A fundamental element missing from the 1st mail is on which hardware should
run your software-defined NAS and for which use.

I exclude you are talking about several nodes, on which you can run Ceph or
GlusterFS filesystems.

Is it a single full size multi-disk server planned for intensive activity?
In this case don't reinvent the wheel, you got:
- FreeNAS
- napp-it (over solaris/omnios/openindiana)
- Nexenta
Just don't forget to substitute whatever raid SAS controller with an IT
mode enabled one (e.g. LSI 2308) in order to really benefit of ZFS.

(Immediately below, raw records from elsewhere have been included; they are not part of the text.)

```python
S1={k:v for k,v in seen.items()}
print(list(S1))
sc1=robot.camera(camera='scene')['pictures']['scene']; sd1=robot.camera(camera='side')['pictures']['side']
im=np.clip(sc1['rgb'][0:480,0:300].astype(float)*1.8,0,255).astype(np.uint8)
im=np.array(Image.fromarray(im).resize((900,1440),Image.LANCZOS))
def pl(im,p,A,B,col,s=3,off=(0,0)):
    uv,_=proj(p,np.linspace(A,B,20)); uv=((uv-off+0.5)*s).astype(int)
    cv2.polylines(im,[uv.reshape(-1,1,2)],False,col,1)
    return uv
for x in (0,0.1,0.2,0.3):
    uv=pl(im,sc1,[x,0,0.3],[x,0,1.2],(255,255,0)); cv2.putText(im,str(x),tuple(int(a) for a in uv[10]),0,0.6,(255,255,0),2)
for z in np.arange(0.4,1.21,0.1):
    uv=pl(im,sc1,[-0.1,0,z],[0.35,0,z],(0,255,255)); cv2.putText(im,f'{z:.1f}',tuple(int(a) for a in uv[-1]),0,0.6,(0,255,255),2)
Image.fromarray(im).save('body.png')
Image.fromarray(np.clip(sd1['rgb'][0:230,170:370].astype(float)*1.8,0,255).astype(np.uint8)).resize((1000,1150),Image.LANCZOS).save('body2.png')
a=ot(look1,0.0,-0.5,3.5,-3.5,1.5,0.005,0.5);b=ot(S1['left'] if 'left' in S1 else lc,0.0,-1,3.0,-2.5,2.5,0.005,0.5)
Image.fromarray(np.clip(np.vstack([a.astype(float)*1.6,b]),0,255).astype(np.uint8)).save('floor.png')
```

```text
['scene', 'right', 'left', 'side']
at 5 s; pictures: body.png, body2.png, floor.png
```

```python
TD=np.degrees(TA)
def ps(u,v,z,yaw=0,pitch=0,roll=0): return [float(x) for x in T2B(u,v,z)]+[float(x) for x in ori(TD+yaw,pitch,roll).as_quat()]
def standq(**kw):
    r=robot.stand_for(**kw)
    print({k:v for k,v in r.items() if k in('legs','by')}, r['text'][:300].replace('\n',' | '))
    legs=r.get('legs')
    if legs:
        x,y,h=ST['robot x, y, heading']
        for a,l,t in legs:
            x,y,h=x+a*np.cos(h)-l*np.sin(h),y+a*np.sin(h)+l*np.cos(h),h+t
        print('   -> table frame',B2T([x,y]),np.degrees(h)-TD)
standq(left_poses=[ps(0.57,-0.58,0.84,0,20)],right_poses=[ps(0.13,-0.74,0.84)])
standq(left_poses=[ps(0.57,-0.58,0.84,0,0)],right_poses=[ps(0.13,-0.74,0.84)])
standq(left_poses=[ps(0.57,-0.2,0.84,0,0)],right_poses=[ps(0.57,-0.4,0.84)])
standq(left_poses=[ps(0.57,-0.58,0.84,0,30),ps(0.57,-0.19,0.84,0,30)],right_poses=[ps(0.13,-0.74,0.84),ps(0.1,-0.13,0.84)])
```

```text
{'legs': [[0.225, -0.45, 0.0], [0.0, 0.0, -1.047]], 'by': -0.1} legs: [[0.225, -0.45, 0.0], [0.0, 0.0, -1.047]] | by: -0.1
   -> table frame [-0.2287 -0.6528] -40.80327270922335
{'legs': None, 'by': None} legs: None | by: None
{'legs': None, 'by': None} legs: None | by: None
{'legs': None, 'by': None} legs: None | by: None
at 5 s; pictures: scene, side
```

Is it for home use? Why not considering some low consumption hardware? If
you want multidisk RAID just buy a qnap/synology.

If one disk is enough, buy Odroid HC2 which mounts 3.5" SATA disks, where a
6TB one fits perfectly. Dunno if OpenBSD may install on it (armhf v7 arch),
but for sure either armbian or openmediavault are good choices to run on,
having full 1Gb/s throughput and consuming even less current than some
famous brand NAS, like the ones named before.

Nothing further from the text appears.